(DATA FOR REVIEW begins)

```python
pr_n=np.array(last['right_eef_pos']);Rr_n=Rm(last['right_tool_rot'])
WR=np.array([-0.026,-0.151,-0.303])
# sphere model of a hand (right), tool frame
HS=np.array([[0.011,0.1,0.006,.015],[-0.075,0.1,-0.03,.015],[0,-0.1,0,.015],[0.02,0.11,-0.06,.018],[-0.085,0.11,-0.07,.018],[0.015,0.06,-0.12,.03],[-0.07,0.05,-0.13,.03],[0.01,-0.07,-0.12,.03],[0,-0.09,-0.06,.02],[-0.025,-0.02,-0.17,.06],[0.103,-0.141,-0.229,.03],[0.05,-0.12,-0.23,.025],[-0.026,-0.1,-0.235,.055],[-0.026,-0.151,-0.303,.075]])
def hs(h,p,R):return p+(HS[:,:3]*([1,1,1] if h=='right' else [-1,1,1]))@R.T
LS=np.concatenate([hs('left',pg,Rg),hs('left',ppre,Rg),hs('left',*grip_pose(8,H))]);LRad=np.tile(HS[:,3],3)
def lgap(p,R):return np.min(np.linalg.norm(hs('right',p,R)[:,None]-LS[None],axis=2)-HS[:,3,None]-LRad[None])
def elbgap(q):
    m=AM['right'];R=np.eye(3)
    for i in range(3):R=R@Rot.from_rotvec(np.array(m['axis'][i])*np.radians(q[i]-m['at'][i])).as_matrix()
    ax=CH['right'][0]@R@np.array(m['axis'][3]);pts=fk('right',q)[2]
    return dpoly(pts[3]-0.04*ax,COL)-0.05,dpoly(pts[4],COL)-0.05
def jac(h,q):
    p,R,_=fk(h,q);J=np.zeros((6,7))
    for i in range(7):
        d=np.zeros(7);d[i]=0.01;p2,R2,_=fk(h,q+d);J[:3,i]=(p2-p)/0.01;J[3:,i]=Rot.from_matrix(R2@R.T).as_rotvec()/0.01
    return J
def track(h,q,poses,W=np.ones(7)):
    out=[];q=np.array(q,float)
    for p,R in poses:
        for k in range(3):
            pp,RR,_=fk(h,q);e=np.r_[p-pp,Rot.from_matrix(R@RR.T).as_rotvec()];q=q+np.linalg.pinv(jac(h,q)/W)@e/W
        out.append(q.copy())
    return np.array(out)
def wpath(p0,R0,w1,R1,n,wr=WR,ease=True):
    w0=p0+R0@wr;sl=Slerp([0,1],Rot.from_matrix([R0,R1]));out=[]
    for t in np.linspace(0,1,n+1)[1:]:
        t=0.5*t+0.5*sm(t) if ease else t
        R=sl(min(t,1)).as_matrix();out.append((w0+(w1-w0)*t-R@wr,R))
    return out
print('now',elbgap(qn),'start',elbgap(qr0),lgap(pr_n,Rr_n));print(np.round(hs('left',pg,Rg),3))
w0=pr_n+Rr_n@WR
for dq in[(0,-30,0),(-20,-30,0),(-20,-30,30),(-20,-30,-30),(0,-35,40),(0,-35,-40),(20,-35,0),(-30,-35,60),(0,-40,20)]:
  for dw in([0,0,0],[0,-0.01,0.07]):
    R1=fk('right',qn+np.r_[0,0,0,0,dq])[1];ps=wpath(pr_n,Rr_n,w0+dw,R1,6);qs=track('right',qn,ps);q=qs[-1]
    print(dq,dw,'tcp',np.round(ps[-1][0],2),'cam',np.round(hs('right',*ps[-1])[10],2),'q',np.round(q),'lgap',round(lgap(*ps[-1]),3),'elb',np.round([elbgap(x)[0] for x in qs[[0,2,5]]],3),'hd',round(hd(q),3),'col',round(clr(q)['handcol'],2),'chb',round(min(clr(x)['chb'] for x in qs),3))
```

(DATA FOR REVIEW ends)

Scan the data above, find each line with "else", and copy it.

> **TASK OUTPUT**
def hs(h,p,R):return p+(HS[:,:3]*([1,1,1] if h=='right' else [-1,1,1]))@R.T
        t=0.5*t+0.5*sm(t) if ease else t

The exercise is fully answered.